Я упрашивал Петра Семеновича спеть что-нибудь из своего репертуара. Он долго отнекивался, но наконец сдался и спел пару своих старых песен. Одна из песен была посвящена любовной теме. Автор описывал свою любовь к весьма толстой даме, с которой у него ничего не вышло, а потом он полюбил тощую. На фоне довольно пошлого и банального текста мне в память запали две поистине замечательные строчки:

Целовал без всякой злости

Эти кожи, эти кости.


В конце 30-х Петр Семенович был посажен, как и многие, по ложному доносу и около пятнадцати лет отсидел в Колымских лагерях. Только его несокрушимый оптимизм и твердый характер да оказавшееся богатырским здоровье помогли ему выжить в этих нечеловеческих условиях. «На допросах меня били палкой по голове, – рассказывал он, – и требовали, чтобы я сознался, что я – резидент итальянской разведки. Я сначала никак не мог понять, что такое – резидент. Я думал, что резиденция – это дом такой, дворец, где живет высокий гость. А меня все били и кричали, чтобы я не валял дурака и сознавался. И знаете, у них таки были к тому основания». – «Какие основания? – спросил я. – Вы что, были в Италии?» – «Да нет, конечно, не был». – «Может быть, у вас какие-нибудь родственники в Италии?» – «Не морочьте мне голову, неужели я, по-вашему, похож на человека, у которого могут быть родственники в Италии?» – «Так какие же основания у них были?» – удивился я. «Дело в том, что когда я в двадцать первом году был в Житомире, то целые сутки жил в гостинице с названием «Италия»»…

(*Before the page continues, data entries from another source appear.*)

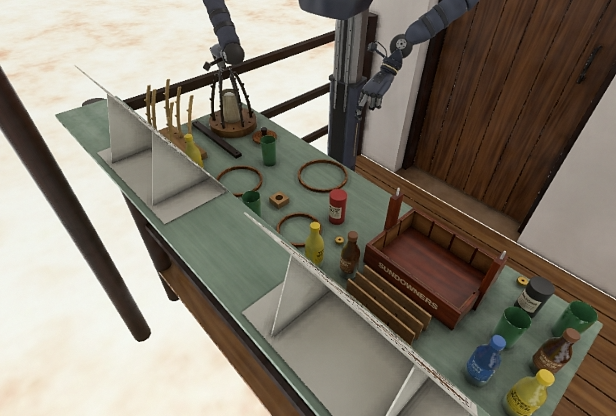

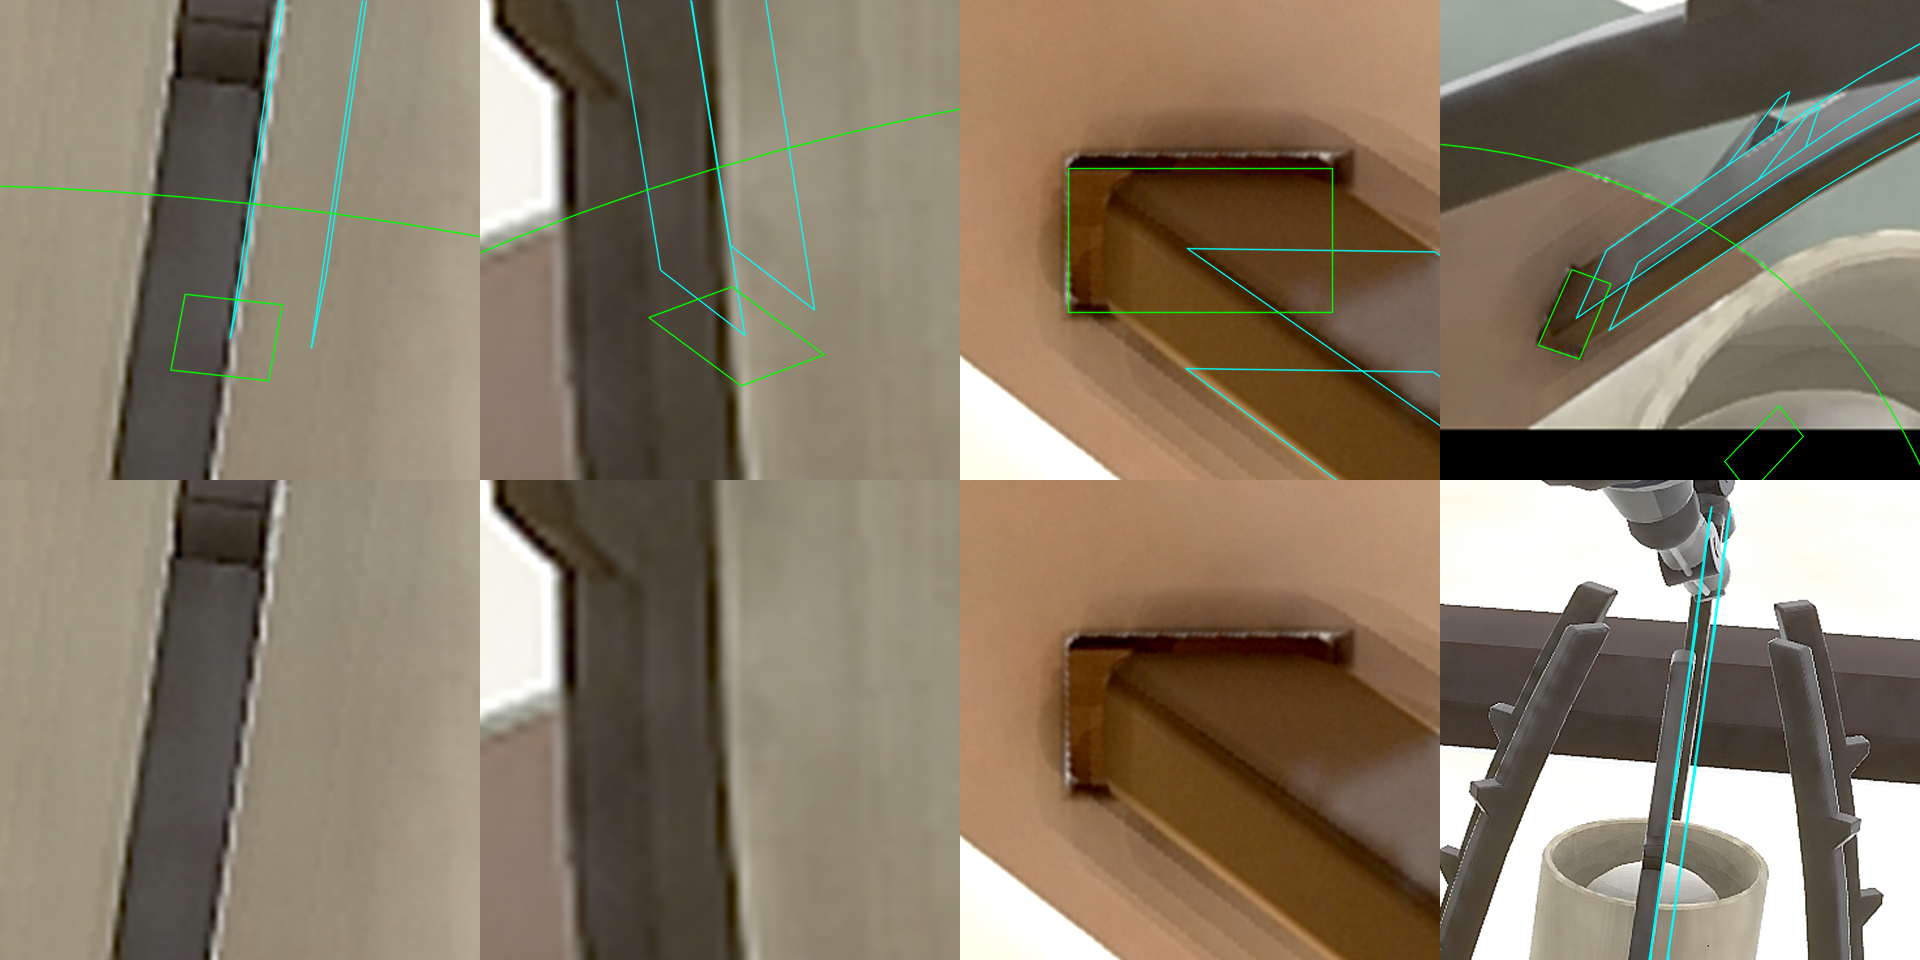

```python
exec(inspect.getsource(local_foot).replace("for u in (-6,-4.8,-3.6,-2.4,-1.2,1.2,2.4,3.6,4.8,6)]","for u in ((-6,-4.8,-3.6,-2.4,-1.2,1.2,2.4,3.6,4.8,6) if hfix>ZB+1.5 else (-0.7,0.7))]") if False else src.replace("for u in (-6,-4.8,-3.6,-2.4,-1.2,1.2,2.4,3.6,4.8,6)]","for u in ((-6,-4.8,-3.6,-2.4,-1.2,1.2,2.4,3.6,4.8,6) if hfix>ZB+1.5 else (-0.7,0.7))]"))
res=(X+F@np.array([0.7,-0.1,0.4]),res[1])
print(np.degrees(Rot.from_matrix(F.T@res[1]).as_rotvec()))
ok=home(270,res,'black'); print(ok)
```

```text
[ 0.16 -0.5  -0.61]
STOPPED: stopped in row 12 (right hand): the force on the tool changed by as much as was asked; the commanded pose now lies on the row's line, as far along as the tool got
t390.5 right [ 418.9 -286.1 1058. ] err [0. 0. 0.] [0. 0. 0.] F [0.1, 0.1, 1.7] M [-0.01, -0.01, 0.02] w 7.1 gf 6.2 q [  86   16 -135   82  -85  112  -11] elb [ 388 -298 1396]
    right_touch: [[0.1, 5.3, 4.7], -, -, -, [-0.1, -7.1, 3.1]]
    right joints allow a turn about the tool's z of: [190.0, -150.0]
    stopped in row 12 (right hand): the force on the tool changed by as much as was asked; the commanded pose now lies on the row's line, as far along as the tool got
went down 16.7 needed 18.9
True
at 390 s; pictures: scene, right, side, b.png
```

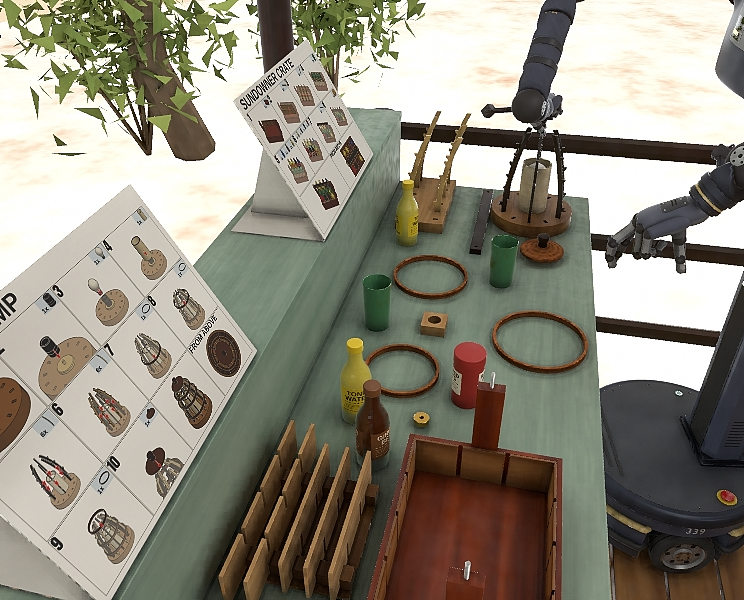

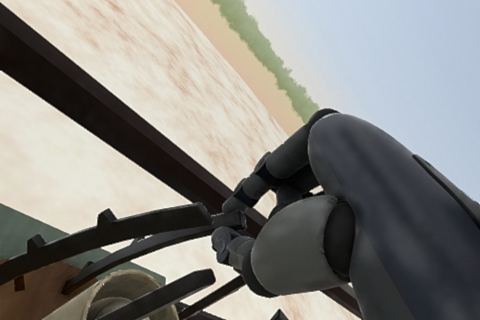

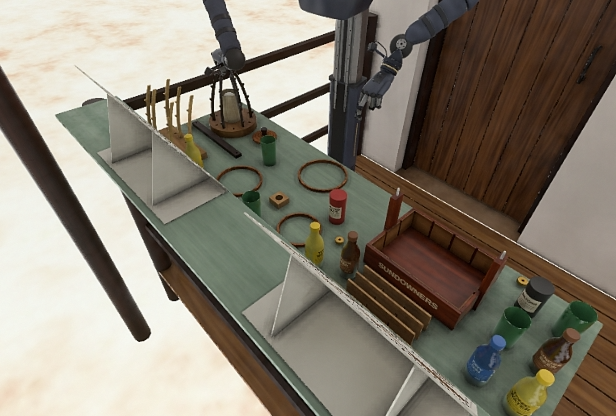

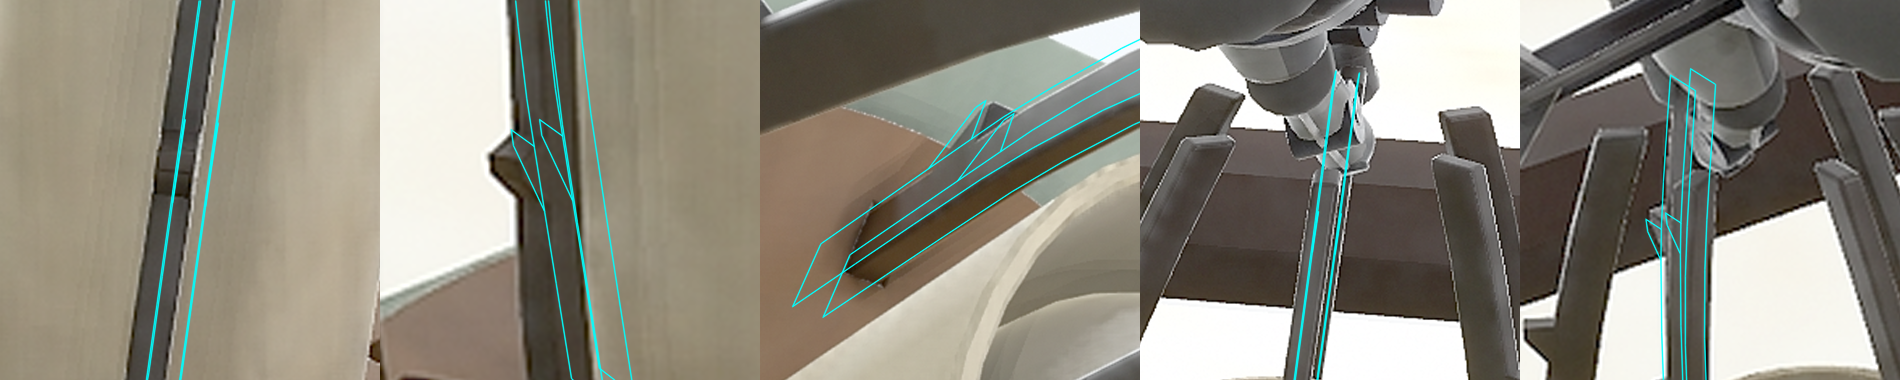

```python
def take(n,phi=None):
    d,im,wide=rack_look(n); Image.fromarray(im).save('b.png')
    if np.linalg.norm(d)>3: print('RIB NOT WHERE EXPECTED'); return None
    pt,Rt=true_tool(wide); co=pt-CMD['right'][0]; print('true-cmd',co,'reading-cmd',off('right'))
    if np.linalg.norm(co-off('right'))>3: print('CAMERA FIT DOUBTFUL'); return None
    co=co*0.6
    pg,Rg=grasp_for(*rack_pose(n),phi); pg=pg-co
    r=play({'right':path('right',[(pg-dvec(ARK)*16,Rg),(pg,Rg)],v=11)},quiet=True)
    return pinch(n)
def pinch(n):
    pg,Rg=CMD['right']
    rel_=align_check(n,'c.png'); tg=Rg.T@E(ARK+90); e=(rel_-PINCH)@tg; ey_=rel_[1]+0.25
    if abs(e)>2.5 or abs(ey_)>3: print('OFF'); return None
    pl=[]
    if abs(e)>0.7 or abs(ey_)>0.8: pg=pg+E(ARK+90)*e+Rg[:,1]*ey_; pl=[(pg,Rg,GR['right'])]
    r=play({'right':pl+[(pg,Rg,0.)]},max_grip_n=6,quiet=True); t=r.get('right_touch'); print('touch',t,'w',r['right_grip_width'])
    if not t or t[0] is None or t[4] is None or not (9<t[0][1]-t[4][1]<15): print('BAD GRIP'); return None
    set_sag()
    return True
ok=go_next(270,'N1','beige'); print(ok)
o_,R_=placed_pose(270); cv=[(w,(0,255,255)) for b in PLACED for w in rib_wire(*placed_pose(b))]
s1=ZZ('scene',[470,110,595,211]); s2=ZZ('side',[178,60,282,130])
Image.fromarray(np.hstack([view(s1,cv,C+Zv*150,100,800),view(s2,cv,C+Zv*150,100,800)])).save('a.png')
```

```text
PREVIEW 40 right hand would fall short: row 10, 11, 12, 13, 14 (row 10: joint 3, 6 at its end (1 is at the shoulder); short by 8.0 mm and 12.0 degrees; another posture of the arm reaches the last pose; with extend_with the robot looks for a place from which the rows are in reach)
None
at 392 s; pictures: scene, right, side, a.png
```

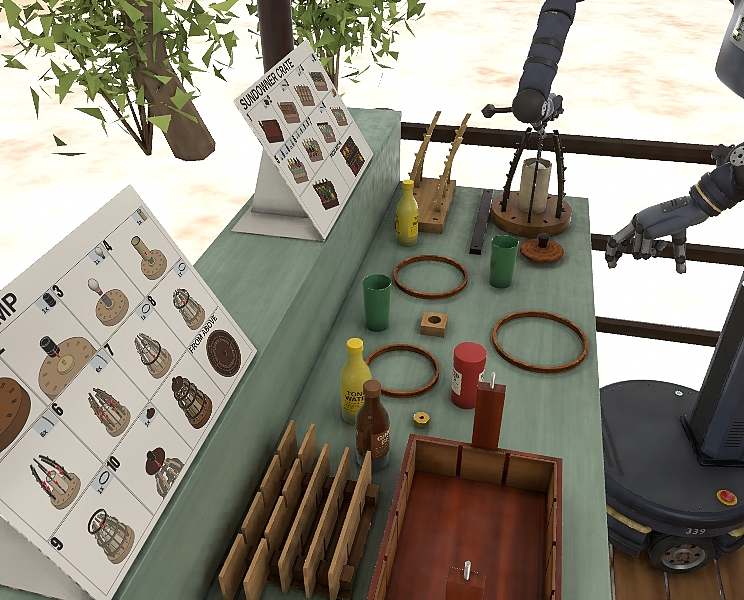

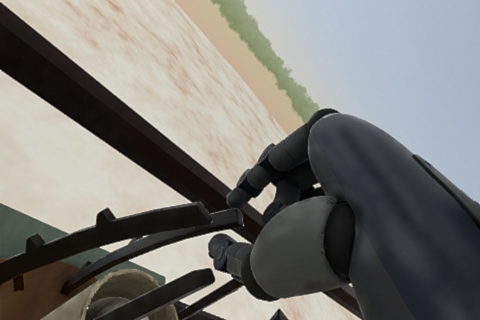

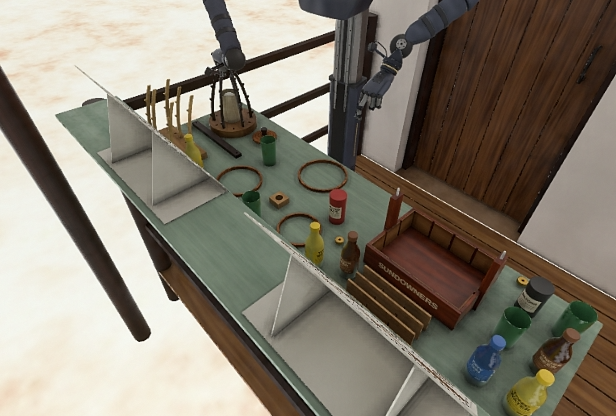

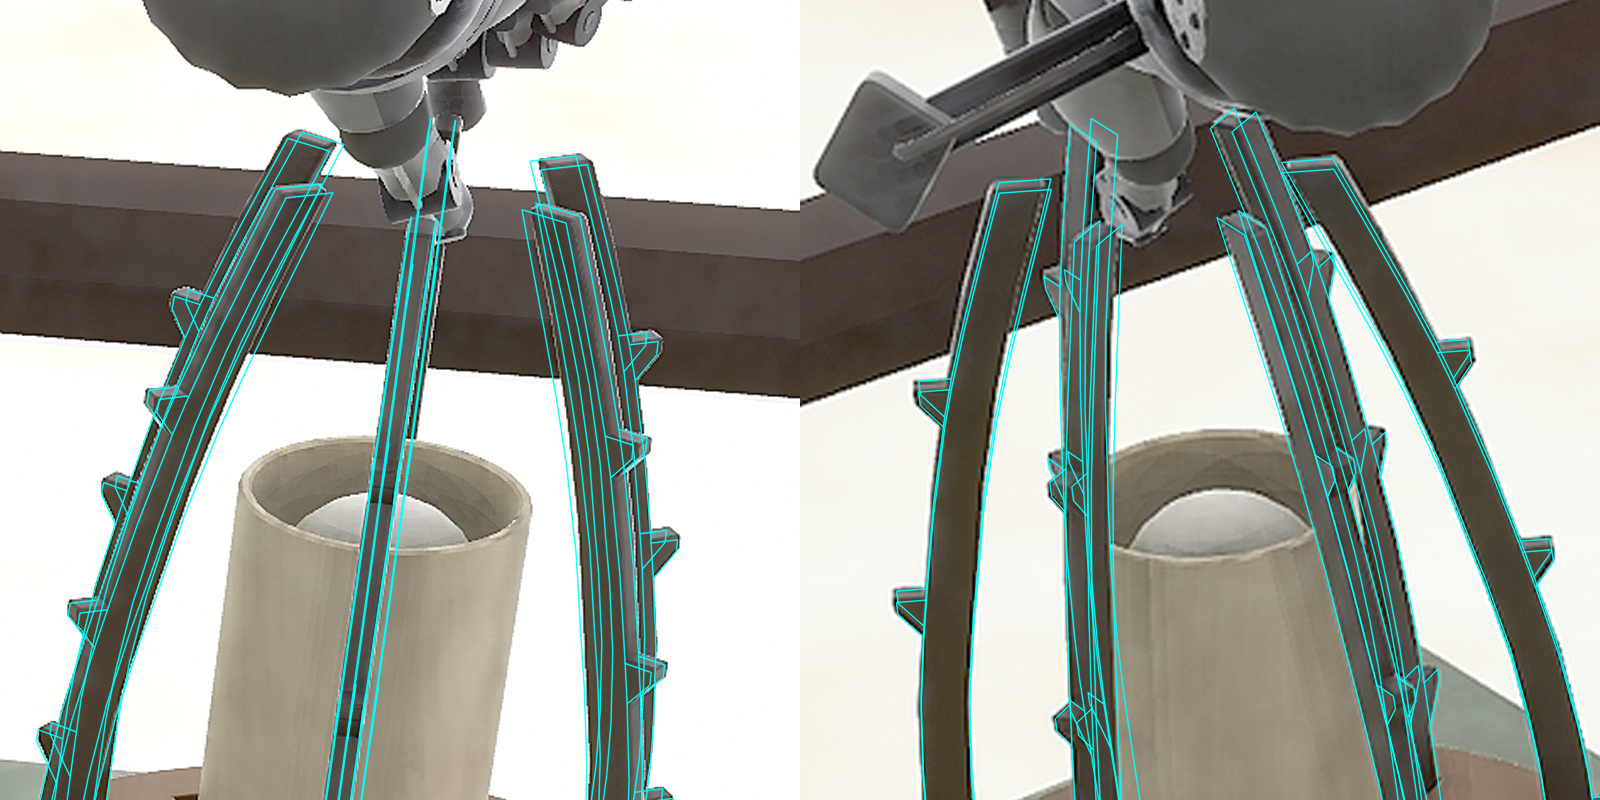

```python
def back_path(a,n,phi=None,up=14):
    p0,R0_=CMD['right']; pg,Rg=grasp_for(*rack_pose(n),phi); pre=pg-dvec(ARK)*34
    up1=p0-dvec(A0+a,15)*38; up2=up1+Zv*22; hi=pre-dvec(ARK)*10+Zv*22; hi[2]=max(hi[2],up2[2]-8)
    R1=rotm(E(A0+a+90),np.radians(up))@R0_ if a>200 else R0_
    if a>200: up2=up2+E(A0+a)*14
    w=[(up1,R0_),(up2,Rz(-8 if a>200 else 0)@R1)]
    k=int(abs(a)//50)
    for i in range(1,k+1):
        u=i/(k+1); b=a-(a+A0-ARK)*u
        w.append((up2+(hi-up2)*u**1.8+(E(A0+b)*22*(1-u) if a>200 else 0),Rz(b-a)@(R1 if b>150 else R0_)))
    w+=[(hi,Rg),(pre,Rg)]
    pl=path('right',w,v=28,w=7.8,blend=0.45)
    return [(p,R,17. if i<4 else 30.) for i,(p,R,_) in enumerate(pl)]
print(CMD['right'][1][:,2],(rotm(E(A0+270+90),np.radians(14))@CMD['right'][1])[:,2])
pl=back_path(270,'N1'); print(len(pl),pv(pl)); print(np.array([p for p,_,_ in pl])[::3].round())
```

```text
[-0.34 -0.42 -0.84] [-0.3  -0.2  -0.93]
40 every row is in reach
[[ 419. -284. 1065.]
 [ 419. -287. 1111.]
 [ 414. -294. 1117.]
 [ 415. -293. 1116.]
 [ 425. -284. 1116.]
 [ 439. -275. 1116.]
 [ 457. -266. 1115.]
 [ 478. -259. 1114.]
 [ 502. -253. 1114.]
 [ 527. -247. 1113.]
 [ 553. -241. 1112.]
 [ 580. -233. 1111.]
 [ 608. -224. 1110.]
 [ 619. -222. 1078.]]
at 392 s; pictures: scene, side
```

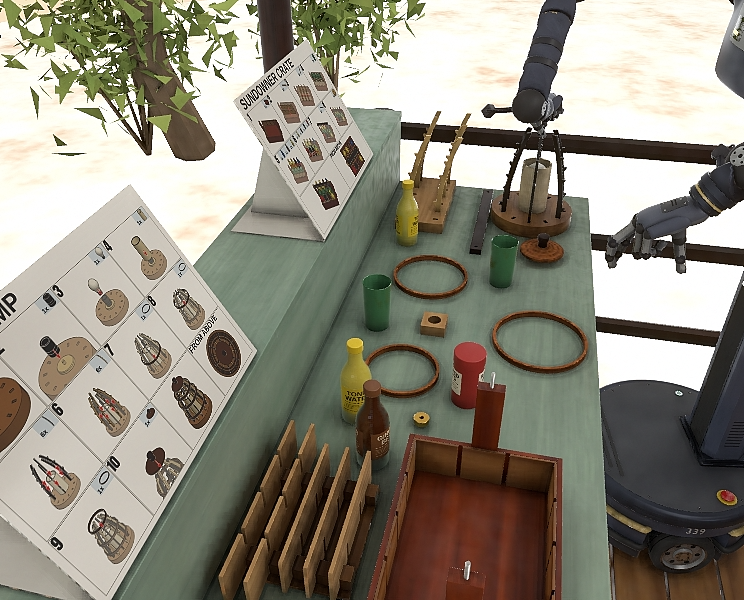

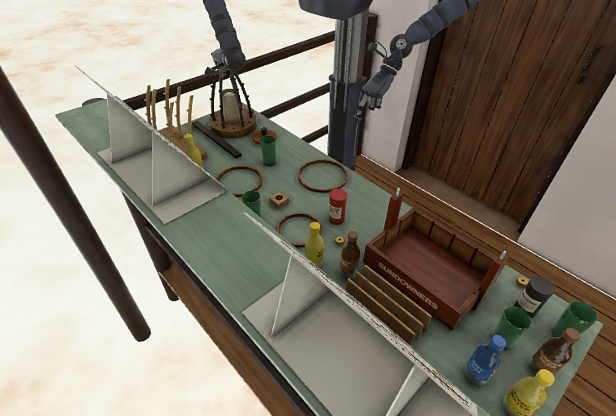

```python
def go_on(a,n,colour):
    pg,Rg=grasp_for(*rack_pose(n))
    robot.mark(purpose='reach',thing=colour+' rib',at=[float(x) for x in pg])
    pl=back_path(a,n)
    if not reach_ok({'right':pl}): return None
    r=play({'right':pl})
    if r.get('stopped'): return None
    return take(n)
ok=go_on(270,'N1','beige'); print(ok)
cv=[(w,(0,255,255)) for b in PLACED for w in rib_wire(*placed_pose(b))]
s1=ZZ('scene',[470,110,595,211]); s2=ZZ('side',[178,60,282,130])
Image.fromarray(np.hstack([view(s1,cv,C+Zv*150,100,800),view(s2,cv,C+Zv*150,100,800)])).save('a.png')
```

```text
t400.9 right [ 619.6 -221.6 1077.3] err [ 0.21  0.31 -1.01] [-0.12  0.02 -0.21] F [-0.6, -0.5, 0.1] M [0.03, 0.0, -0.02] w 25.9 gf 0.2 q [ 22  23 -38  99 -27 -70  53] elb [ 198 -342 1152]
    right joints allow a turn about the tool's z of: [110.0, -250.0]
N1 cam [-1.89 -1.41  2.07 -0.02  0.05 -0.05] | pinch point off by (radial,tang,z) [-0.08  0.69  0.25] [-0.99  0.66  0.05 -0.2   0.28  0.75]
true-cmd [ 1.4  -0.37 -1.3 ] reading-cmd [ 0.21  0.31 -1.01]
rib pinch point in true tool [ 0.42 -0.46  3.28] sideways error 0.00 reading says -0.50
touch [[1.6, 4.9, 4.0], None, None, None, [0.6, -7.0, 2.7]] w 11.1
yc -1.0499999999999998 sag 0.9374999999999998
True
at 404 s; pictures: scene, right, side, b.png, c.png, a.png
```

История прижизненной реабилитации Петра Семеновича была не менее трогательной. «Меня вызвал к себе очень симпатичный молодой полковник КГБ, – улыбаясь, продолжал он свое повествование, – и сказал: «Петр Семенович, выяснилось, что мы зря продержали Вас пятнадцать лет в лагерях. Только я очень вас прошу, не держите зла за это на советскую власть». – «И что вы ему ответили?» – «Я ему ответил: «Товарищ полковник, ну как я могу держать зло на советскую власть? При какой другой власти бедный местечковый еврей мог бы стать резидентом итальянской разведки?»